IN THE VILLAGE OF VIGER
IN THE
VILLAGE OF VIGER
BY
DUNCAN CAMPBELL SCOTT
BOSTON
COPELAND AND DAY
MDCCCXCVI
ENTERED ACCORDING TO THE ACT OF
CONGRESS IN THE YEAR 1896 BY
COPELAND AND DAY, IN THE OFFICE
OF THE LIBRARIAN OF CONGRESS
AT WASHINGTON.
TO MY DAUGHTER
ELIZABETH DUNCAN SCOTT
Robins and bobolinks bubbling and tinkling,
Shore-larks alive there high in the blue,
Level in the sunlight the rye-field twinkling,
The wind parts the cloud and a star leaps through,
Ferns at the spring-head curling cool and tender,
Bloodroot in the tangle, violets by the larch,
In the dusky evening the young moon slender,
Glowing like a crocus in the dells of March;
All a world of music, of laughter, and of lightness,
Crushed to a diamond, rounded to a pearl,
Moulded to a flower bell,—cannot match the brightness
In the darling beauty of one sweet girl.
I am indebted to Messrs.
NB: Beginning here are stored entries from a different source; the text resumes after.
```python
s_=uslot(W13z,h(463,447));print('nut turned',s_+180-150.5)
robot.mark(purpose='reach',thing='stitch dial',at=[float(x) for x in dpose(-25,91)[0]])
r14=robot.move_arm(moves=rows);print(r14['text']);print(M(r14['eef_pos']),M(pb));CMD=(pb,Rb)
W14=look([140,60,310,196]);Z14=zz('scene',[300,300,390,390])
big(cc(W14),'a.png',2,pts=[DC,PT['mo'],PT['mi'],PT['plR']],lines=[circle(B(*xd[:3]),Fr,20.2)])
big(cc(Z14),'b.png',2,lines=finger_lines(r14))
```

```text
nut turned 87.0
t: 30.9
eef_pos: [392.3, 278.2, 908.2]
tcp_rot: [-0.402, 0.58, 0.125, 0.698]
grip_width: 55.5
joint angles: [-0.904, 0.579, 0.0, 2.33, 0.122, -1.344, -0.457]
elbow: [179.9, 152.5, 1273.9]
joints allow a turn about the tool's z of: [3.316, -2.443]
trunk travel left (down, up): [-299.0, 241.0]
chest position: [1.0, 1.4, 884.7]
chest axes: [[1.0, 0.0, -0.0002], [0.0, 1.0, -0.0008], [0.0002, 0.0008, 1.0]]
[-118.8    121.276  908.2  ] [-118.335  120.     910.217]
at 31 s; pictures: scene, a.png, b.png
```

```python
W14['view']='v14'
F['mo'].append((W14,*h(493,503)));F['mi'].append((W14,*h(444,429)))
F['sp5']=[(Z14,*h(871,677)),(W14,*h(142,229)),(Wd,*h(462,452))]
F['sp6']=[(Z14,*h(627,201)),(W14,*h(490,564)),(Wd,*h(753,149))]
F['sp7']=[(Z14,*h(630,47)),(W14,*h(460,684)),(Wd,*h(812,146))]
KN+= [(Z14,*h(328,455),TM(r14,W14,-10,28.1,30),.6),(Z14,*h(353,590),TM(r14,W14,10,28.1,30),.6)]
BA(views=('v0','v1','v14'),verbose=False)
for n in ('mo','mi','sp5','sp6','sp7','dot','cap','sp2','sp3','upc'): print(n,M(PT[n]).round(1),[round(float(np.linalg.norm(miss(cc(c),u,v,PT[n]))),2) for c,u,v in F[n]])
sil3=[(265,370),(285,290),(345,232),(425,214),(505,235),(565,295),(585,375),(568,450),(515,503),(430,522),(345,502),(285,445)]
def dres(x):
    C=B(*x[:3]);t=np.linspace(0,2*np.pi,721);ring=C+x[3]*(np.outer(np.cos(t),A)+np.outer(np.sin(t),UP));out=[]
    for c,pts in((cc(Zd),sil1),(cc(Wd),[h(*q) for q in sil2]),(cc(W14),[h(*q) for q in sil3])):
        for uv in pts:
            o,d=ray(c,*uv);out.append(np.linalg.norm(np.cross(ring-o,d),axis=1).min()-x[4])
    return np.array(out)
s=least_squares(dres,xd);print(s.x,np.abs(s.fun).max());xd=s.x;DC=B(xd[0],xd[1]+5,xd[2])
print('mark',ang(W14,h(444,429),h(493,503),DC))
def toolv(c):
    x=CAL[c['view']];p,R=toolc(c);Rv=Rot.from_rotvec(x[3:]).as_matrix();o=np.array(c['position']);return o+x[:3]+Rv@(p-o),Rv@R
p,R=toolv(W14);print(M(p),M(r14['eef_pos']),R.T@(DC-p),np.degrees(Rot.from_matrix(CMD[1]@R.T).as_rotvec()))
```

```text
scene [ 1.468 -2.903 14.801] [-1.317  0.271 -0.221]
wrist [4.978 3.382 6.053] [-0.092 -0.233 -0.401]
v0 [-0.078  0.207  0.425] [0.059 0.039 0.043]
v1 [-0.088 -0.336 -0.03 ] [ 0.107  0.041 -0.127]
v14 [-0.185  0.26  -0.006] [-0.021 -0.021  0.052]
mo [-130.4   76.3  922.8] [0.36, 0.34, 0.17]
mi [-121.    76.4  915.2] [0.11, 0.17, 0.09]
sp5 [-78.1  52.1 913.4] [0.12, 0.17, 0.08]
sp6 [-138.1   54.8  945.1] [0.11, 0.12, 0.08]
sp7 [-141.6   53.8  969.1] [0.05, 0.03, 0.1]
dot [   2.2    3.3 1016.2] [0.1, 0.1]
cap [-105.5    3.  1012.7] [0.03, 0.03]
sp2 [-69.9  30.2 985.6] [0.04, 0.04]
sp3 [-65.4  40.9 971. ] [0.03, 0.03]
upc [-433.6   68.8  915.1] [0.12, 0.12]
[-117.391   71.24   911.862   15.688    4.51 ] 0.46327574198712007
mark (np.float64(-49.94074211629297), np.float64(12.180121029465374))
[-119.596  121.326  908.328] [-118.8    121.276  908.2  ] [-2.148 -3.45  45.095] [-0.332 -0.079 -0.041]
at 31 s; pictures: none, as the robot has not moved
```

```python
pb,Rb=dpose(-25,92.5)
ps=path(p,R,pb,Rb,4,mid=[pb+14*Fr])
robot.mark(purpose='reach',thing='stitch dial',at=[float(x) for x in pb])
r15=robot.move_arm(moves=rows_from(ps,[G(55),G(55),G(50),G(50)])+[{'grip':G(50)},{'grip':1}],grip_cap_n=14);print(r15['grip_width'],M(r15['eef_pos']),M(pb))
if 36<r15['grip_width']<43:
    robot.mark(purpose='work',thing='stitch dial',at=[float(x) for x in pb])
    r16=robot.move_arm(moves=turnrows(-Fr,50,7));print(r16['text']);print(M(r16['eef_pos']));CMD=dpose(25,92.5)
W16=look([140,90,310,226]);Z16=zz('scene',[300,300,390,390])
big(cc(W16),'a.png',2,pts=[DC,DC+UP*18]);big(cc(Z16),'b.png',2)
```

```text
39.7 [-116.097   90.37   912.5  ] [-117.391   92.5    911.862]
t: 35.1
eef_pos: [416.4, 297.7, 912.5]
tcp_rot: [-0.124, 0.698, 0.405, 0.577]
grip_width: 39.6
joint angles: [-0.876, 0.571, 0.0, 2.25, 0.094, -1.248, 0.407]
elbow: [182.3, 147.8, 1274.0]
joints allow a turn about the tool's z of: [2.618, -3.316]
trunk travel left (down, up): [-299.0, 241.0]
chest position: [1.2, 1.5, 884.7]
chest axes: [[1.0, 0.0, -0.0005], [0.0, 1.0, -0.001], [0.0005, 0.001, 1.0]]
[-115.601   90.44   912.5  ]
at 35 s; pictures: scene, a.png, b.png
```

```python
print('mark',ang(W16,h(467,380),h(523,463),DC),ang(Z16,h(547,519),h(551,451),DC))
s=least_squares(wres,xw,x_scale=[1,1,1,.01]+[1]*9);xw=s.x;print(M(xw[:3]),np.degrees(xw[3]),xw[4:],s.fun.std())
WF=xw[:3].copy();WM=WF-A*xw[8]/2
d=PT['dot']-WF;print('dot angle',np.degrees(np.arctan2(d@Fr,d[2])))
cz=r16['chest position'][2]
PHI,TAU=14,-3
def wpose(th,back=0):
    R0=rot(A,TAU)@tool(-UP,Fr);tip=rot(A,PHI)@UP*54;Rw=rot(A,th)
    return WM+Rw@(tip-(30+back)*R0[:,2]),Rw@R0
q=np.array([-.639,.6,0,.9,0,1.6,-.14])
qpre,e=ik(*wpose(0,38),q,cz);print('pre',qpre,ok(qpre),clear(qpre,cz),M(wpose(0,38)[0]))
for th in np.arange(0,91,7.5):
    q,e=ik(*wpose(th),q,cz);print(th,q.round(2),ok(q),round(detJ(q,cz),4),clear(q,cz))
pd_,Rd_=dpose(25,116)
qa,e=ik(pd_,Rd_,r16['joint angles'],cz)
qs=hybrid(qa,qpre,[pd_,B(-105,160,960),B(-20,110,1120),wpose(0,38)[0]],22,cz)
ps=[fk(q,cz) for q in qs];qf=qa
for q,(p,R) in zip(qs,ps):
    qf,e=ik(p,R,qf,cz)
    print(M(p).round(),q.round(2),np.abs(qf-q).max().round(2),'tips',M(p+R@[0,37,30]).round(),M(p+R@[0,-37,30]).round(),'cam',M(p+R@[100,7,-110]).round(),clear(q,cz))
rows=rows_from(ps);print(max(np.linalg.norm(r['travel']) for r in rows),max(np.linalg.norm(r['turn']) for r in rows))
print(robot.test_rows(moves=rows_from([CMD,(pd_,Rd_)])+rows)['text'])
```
Charles Scribner’s Sons
for permission to reprint several of these tales.
D. C. S.
Whoever has from toil and stress
Put into ports of idleness,
And watched the gleaming thistledown
Wheel in the soft air lazily blown;
Or leaning on the shady rail,
Beneath the poplars, silver pale,
Eyed in the shallow amber pools
The black perch voyaging in schools;
Or heard the fisherman outpour
His strange and questionable lore,
...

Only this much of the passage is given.